“What’s the horrid alternative?”
“I’m going to fire him!”
West laughed merrily. His face always looked most charming when he smiled. “Upon my word I believe you can do it.”
“I have done it, lots of times.”
“Ah! And is the ceremony ever attended by scenes of storm and violence?”
“Never. They march like little lambs when
I say the word.
Hay-foot—straw-foot!”
“But then your aunt loses their arrears of board, I suppose.”
“Yes, and for that reason I never fire except as a last desperate resort. Signs of penitence, earnest resolves to lead a better life, are always noted and carefully considered.”
“If you should need help with this customer to-night—not that I think you will, oh no!—telephone me. I’m amazingly good at handling bright young men. This is your aunt’s, isn’t it?”
“No, no—next to the corner over there. O heavens! Look—look!”
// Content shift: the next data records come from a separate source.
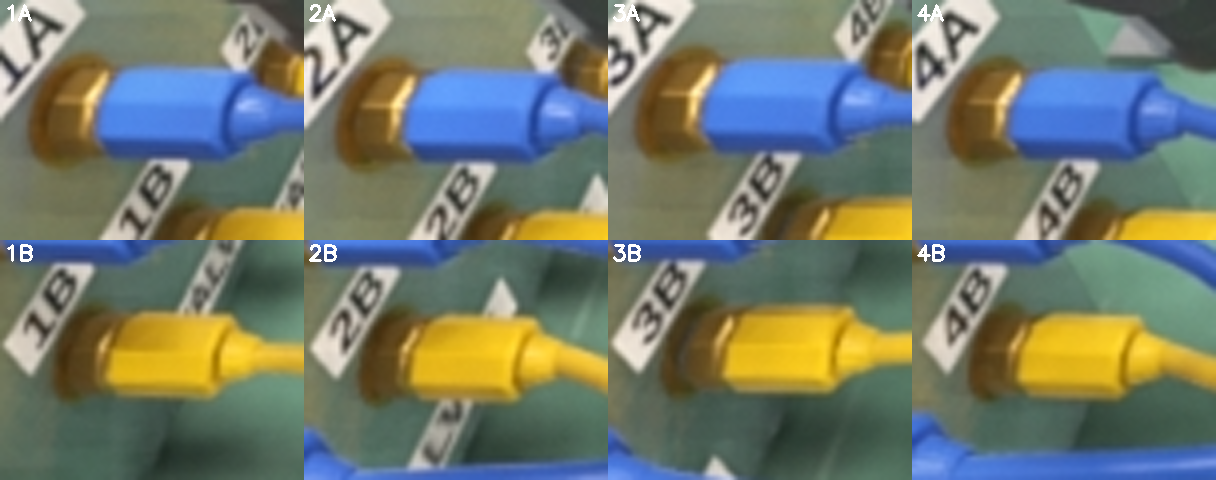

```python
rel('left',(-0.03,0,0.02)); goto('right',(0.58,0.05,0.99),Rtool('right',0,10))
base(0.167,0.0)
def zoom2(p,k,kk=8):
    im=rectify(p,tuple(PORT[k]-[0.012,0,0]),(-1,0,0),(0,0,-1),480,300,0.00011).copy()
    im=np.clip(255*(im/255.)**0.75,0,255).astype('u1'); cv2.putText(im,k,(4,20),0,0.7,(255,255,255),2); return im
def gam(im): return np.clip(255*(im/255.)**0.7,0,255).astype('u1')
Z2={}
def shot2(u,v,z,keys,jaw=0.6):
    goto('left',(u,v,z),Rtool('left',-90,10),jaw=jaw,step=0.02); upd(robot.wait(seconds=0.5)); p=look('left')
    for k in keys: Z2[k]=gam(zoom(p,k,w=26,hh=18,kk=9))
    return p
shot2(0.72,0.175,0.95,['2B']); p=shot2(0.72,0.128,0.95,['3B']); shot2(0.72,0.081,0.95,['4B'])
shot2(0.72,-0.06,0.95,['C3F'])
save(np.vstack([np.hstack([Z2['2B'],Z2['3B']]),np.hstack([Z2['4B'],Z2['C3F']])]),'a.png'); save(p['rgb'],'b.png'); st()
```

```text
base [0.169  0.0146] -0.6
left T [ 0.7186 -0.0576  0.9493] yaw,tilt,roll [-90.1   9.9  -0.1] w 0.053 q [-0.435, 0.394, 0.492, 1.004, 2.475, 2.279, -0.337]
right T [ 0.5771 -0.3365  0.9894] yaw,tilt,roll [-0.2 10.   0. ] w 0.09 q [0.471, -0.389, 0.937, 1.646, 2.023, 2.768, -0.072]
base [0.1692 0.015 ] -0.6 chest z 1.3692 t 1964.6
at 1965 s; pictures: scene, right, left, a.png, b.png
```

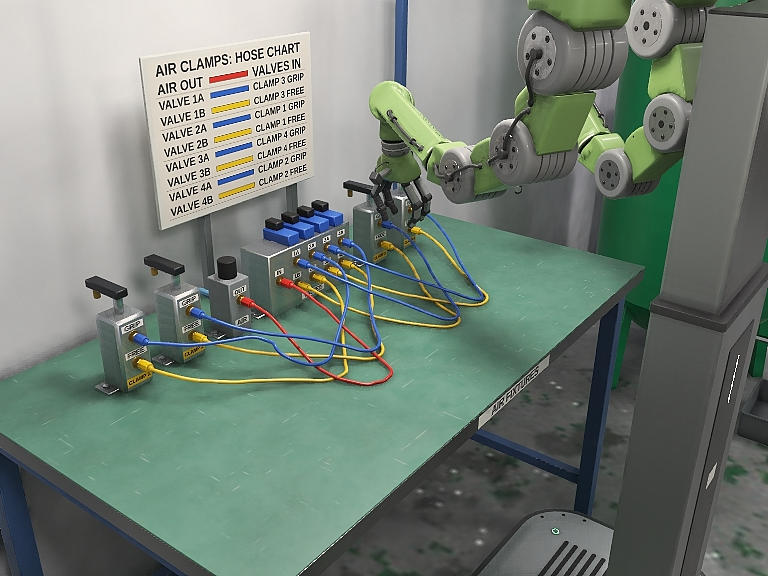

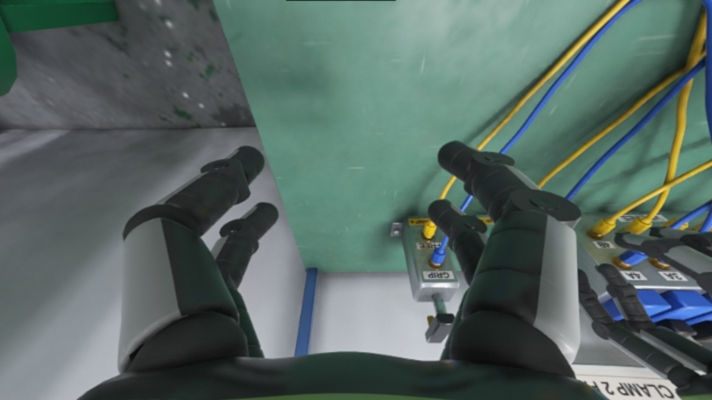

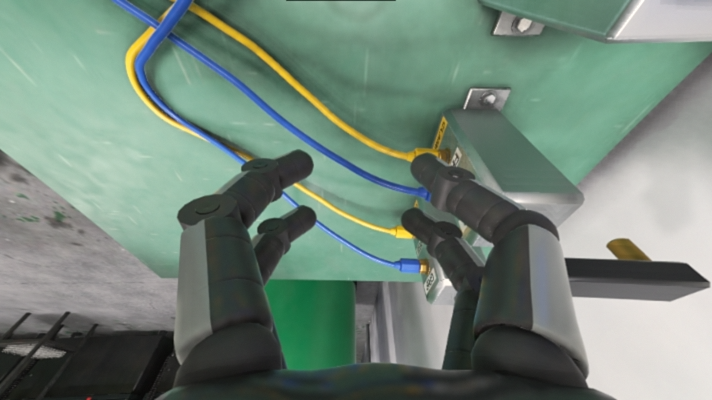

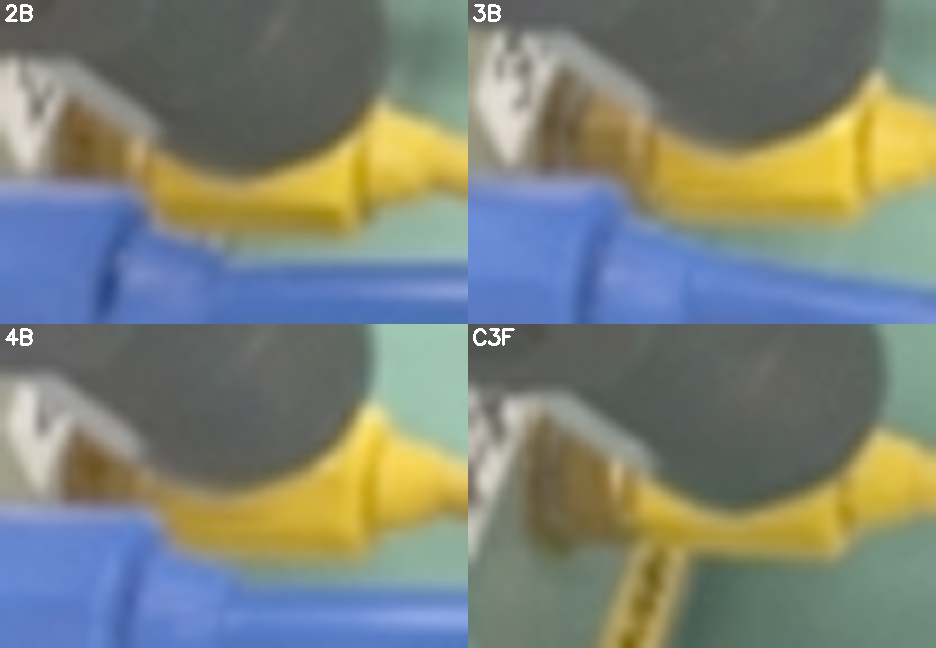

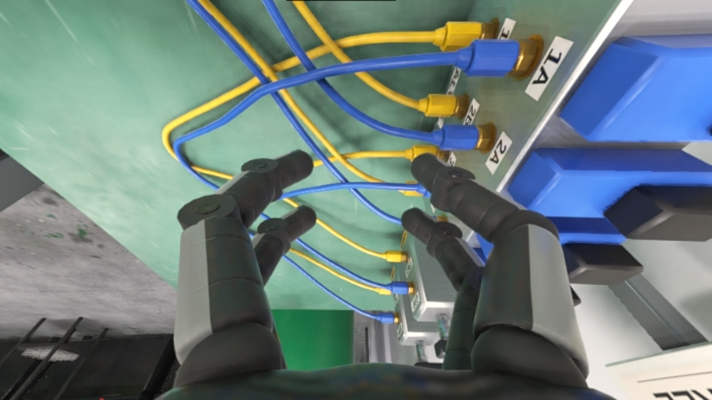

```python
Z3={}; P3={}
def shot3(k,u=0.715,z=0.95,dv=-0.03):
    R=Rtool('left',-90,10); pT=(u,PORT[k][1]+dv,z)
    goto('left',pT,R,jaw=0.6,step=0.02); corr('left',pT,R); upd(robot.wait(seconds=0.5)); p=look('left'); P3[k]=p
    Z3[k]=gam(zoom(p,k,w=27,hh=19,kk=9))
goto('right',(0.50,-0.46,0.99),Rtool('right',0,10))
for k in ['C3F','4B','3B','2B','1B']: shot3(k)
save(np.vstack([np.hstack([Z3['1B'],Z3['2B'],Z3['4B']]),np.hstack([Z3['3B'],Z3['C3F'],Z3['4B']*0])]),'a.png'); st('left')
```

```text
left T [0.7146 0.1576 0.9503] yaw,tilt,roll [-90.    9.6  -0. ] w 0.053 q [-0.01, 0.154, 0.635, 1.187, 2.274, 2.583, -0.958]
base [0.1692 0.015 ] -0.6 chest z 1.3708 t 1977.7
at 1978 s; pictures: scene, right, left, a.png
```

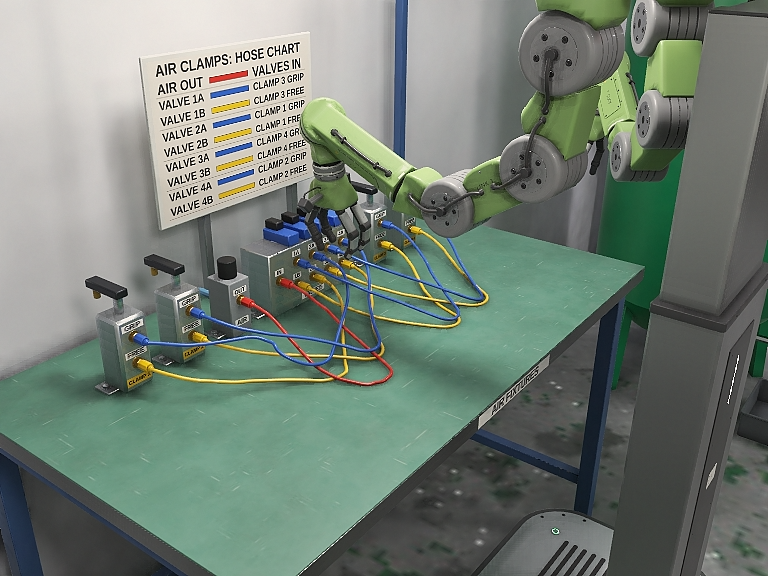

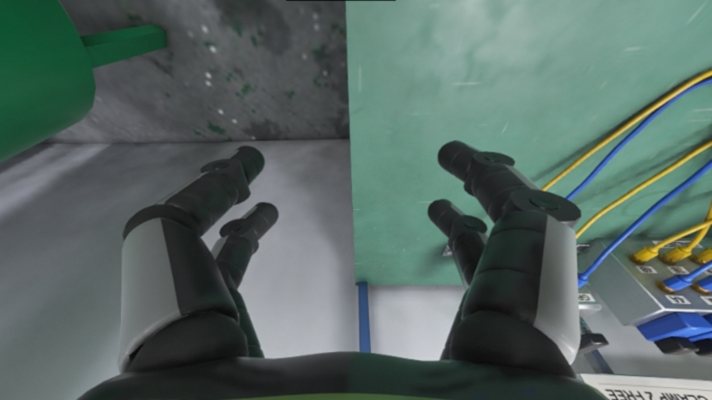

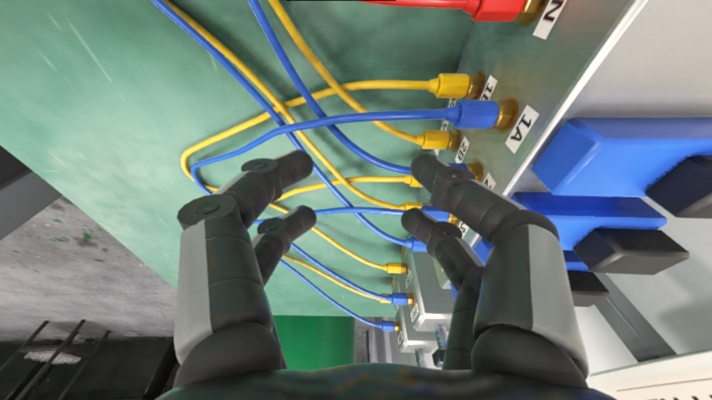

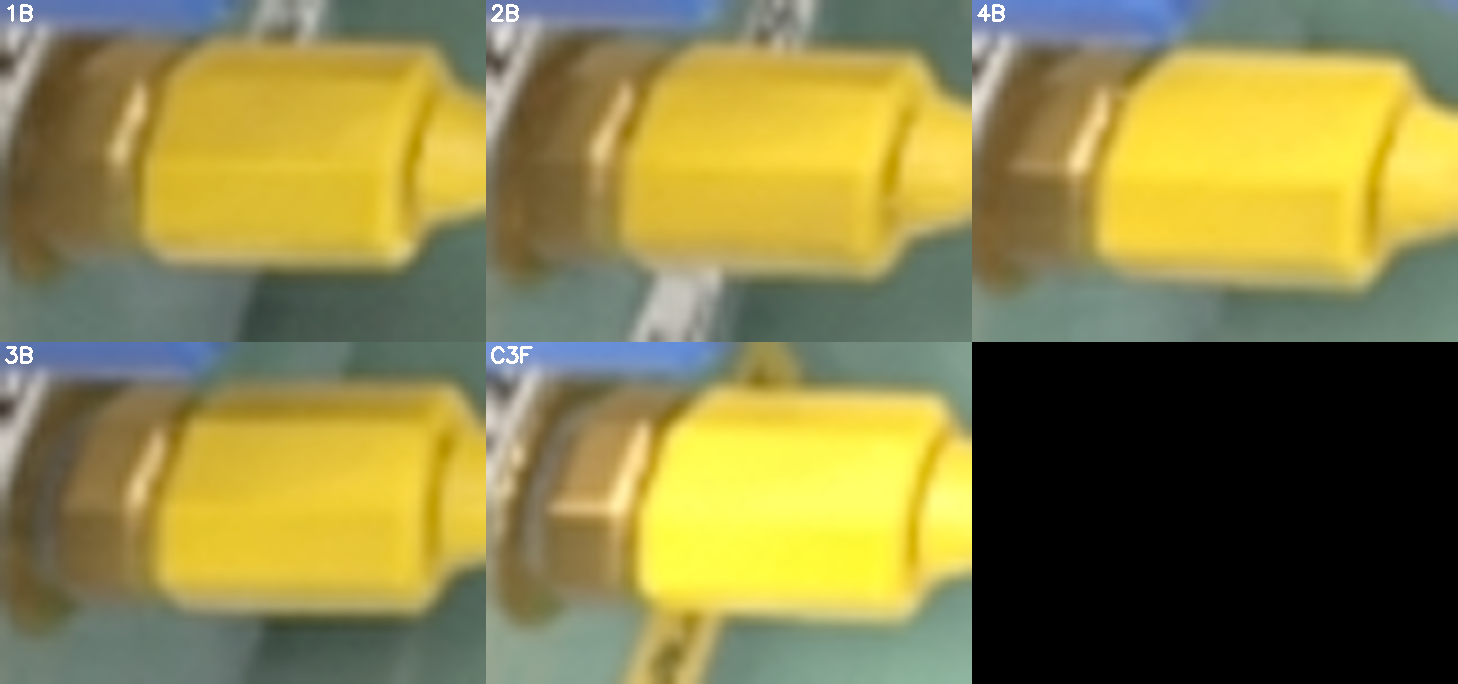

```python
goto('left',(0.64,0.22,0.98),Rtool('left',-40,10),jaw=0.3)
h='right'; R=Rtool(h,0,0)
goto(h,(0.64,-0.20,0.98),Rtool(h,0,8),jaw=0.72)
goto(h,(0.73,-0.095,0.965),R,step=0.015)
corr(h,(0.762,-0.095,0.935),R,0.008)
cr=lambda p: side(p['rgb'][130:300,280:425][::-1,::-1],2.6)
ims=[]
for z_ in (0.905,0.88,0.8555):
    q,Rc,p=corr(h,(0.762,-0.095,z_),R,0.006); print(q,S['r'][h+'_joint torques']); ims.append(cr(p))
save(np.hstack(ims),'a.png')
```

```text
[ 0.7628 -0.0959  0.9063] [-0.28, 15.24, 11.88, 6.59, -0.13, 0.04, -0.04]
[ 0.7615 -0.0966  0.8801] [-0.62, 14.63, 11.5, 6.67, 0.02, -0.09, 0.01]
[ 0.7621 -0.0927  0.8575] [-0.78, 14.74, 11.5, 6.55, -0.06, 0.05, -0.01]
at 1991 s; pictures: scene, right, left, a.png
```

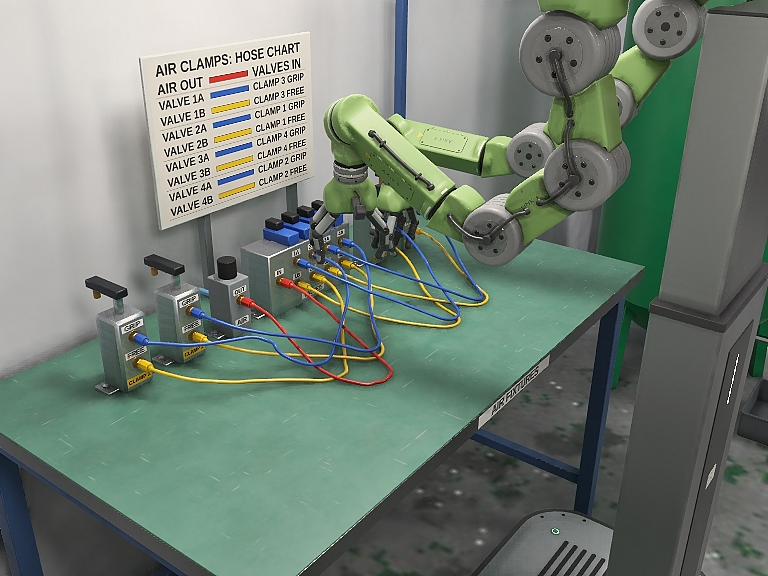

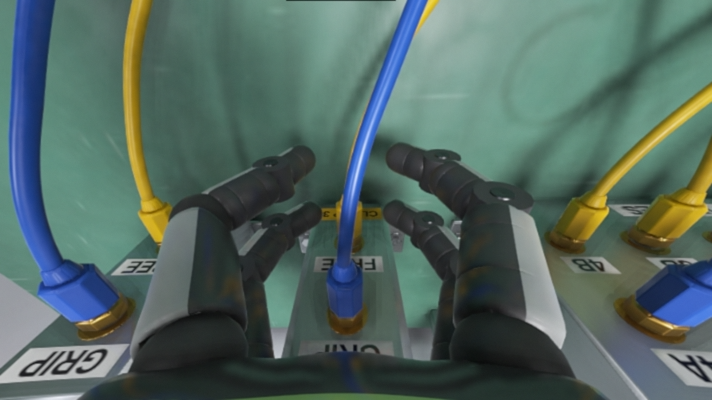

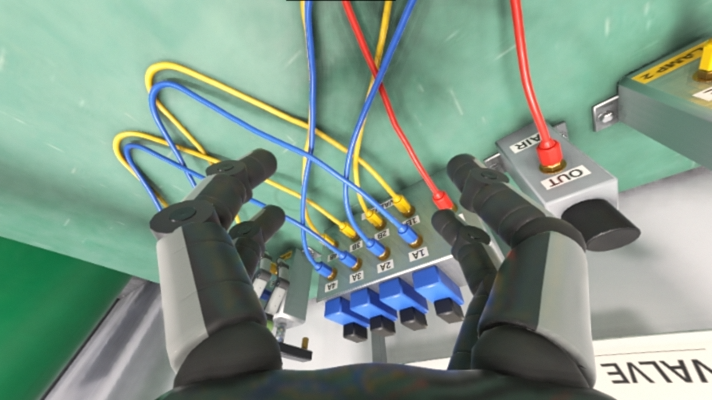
West looked. Up the front steps of Miss Weyland’s Aunt Jennie’s a man was going, a smallish man in a suit of dusty clothes, who limped as he walked. The electric light at the corner illumined him perfectly—glinted upon the spectacles, touched up the stout volume in the coat-pocket, beat full upon the swaybacked derby, whereon its owner had sat what time Charlotte Lee Weyland apologized for the gaucherie of Behemoth. And as they watched, this man pushed open Aunt Jennie’s front door, with never so much as a glance at the door-bell, and stepped as of right inside.
Involuntarily West and Miss Weyland had halted; and now they stared at each other with a kind of wild surmise which rapidly yielded to ludicrous certainty. West broke into a laugh.
“Well, do you think you’ll have the nerve to fire him?”
II
Mrs. Paynter’s Boarding-House: which was not founded as an Eleemosynary Institution.
There was something of a flutter among the gathered boarders when Miss Weyland was seen to be entering the house, and William Klinker, who announced the fact from his place by the window, added that that had ought to help some with the supper. He reminded the parlor that there had been Porterhouse the last time. Miss Miller, from the sofa, told Mr. Klinker archly that he was so material. She had only the other day mastered the word, but even that is more than could be said for Mr. Klinker. Major Brooke stood by the Latrobe heater, reading the evening paper under a flaring gas-light. He habitually came down early to get it before anybody else had a chance. By Miss Miller on the sofa sat Mr. Bylash, stroking the glossy moustache which other ladies before her time had admired intensely. Despite her archness Miss Miller had heard with a pang that Miss Weyland was coming to supper, and her reason was not unconnected with this same Mr. Bylash. In earlier meetings she had vaguely noted differences between Mrs. Paynter’s pretty niece and herself. True, she considered these differences all in her own favor, as, for example, her far larger back pompadour, with the puffs, but you never could tell about gentlemen.